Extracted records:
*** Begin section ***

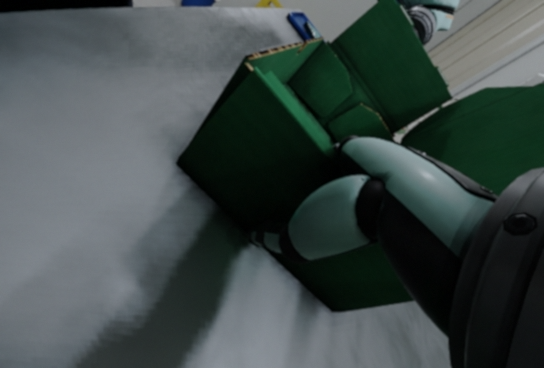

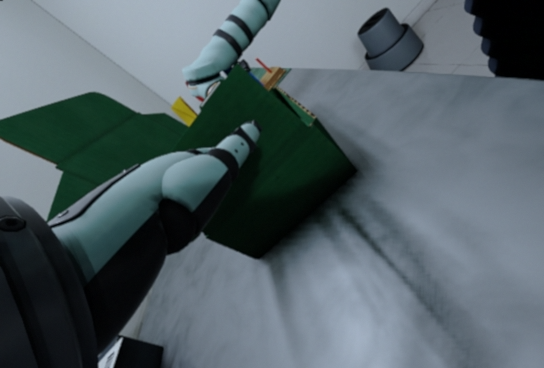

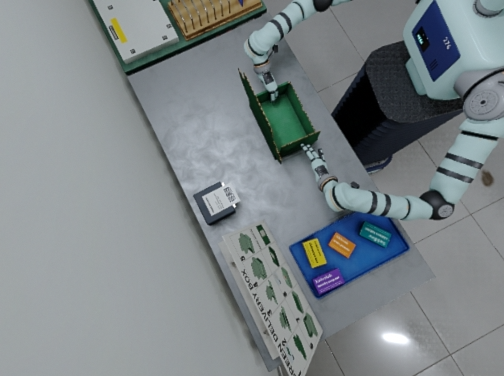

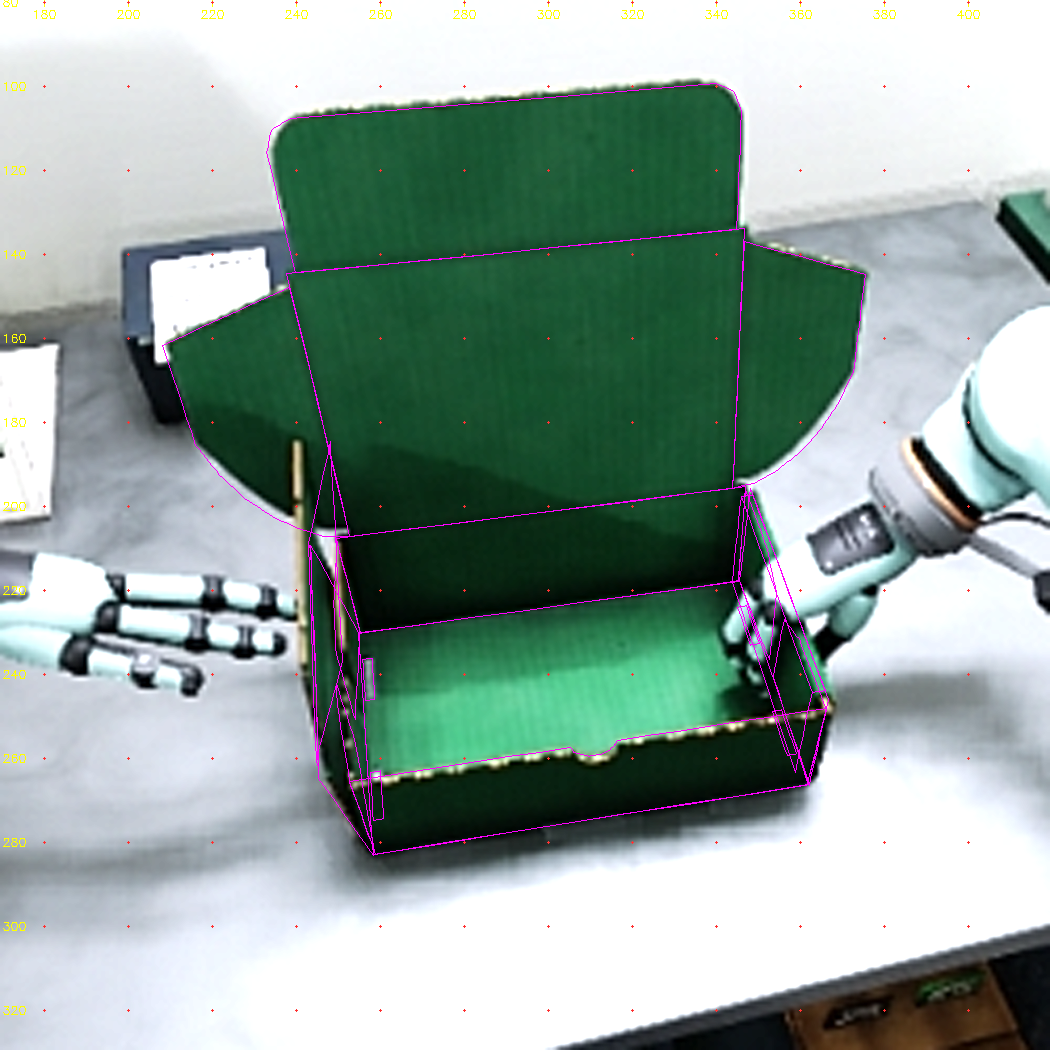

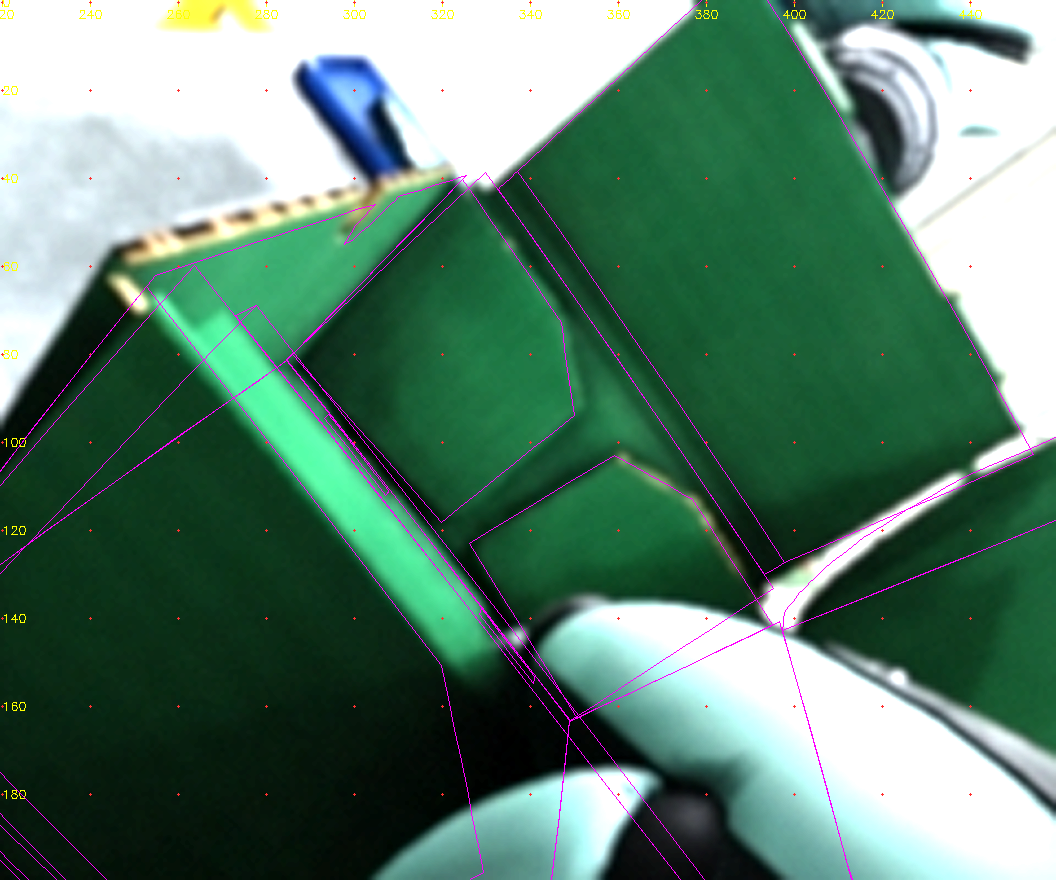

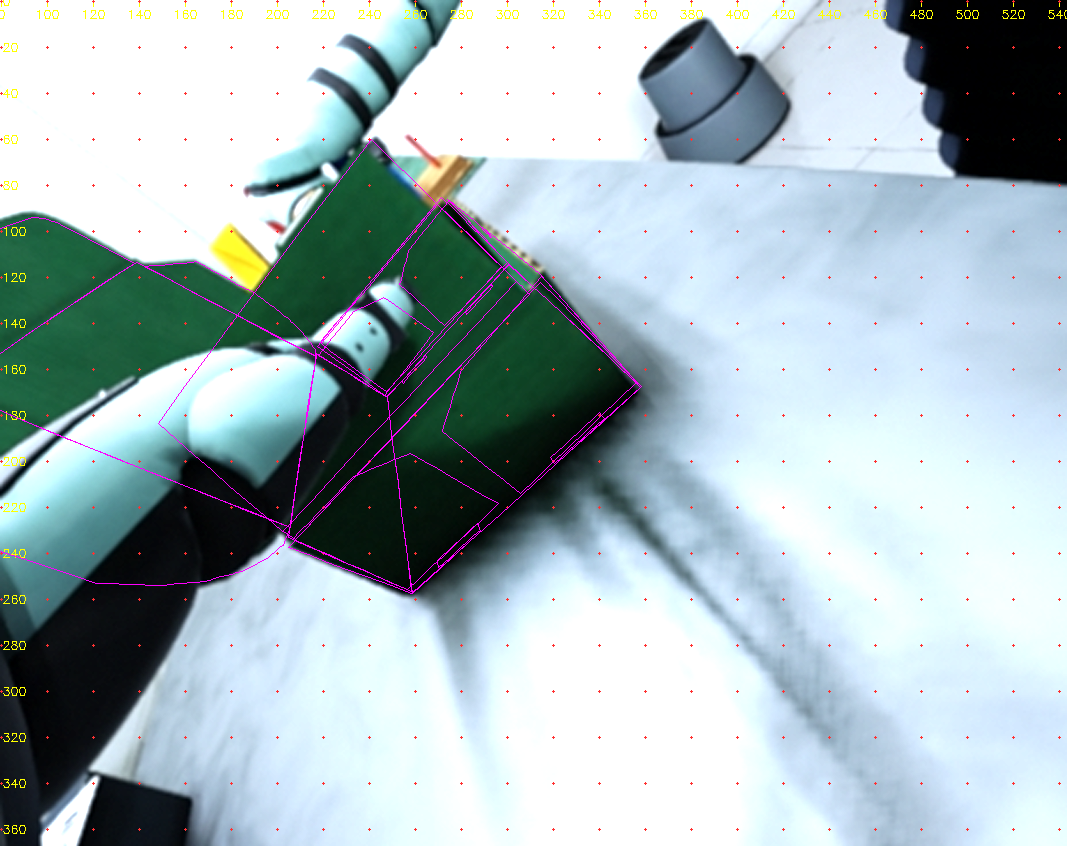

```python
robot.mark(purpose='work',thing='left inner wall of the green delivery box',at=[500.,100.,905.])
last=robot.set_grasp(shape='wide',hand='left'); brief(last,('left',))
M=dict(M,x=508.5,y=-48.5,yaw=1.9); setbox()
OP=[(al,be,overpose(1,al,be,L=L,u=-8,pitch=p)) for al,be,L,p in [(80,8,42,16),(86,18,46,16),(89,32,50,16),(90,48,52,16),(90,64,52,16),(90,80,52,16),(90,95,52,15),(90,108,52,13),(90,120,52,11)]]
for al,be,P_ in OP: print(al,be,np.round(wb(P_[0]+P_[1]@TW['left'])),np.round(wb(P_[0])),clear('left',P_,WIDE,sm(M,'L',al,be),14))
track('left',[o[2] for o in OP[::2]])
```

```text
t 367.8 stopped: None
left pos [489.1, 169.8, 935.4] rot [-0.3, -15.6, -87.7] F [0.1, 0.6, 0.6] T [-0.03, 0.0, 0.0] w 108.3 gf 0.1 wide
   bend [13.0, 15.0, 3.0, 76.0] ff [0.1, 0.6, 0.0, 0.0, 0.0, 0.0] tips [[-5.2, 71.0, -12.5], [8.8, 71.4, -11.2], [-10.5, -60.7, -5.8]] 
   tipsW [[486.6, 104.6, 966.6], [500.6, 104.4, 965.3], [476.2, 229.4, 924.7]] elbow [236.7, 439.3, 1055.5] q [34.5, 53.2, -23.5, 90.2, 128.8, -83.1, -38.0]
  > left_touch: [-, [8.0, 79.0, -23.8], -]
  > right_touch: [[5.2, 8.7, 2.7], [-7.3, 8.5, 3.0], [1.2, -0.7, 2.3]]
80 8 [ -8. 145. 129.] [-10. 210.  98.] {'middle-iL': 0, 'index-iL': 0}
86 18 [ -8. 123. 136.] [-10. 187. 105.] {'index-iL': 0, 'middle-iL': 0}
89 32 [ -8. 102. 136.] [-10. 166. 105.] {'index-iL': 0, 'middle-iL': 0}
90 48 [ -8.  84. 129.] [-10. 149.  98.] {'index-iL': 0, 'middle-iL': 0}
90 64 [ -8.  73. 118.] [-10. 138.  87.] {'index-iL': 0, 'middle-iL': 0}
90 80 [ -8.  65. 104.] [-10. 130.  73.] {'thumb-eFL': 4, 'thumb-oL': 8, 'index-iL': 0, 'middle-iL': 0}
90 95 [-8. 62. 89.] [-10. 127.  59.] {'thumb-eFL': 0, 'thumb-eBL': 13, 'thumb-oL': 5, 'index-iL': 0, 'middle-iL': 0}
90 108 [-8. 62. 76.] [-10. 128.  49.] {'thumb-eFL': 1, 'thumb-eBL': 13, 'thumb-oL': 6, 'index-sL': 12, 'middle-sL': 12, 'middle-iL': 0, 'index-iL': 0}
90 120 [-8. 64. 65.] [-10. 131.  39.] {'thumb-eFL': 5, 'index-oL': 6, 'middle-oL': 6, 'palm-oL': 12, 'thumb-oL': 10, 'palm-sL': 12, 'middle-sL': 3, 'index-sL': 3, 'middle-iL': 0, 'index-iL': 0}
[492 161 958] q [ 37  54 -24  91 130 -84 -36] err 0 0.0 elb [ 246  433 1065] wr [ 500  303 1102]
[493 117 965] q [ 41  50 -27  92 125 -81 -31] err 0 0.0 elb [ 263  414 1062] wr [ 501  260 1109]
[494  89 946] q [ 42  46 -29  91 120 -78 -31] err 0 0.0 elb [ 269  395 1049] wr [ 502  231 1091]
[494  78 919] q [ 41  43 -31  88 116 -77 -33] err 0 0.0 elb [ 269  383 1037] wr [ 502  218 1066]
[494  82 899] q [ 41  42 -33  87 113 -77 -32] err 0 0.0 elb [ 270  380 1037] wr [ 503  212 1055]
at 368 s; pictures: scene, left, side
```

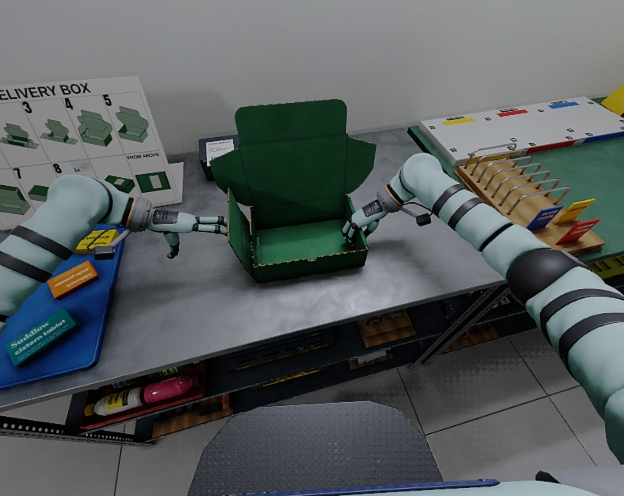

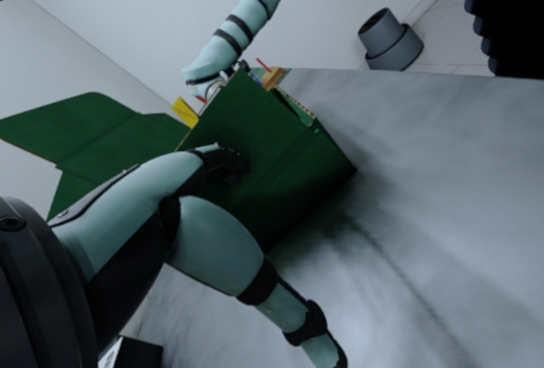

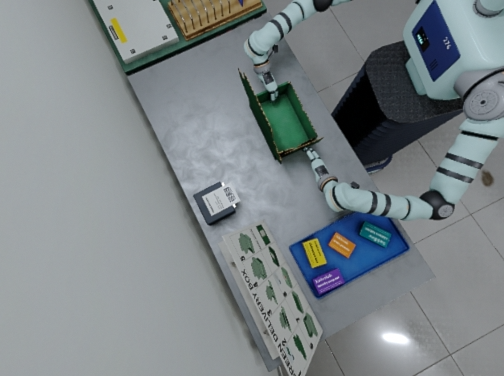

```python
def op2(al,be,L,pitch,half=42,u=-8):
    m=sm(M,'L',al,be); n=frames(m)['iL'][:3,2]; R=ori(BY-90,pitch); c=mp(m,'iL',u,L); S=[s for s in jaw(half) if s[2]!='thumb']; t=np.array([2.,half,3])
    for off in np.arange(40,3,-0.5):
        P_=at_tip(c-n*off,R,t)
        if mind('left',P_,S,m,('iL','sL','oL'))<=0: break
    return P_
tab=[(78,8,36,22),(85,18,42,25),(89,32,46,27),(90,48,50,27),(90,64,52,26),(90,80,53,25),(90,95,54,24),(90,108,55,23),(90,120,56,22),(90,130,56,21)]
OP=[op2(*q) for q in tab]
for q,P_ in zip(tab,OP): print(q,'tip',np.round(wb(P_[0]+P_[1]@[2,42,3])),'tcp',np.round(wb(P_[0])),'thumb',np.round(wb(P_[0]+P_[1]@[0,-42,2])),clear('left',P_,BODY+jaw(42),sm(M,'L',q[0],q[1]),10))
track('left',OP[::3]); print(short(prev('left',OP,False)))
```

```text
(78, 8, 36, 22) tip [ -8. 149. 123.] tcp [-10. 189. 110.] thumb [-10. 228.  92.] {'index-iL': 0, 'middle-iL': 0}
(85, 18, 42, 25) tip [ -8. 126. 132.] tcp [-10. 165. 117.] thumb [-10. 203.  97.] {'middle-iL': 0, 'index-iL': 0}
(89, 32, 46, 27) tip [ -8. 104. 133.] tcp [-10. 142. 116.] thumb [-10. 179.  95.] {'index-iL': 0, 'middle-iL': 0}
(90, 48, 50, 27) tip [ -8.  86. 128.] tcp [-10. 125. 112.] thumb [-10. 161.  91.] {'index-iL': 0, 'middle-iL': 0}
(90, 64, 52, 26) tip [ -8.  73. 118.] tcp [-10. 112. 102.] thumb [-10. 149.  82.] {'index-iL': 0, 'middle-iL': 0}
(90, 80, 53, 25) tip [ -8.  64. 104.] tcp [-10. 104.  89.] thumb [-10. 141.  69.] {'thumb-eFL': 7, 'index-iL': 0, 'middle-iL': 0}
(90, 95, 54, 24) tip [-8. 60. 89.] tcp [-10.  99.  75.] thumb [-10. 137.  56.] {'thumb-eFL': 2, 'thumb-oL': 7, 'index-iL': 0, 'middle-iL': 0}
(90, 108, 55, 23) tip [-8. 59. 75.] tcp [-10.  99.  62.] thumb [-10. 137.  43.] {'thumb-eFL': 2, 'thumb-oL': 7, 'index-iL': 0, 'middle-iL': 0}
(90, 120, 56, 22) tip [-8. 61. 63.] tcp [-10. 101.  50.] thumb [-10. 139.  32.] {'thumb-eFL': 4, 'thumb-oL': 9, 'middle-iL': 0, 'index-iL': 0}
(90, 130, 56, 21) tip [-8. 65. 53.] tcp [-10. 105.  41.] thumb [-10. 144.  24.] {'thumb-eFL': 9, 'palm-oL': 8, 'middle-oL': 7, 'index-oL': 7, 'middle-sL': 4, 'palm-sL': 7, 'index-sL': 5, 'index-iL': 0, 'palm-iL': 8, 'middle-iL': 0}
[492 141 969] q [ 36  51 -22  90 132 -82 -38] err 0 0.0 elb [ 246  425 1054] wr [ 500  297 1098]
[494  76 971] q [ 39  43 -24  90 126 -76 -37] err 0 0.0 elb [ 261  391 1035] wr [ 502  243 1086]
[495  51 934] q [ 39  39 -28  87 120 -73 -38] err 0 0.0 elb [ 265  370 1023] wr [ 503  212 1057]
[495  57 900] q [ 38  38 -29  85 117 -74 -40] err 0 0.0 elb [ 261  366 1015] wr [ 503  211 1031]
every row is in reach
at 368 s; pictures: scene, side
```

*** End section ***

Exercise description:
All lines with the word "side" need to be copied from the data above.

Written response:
at 368 s; pictures: scene, left, side
at 368 s; pictures: scene, side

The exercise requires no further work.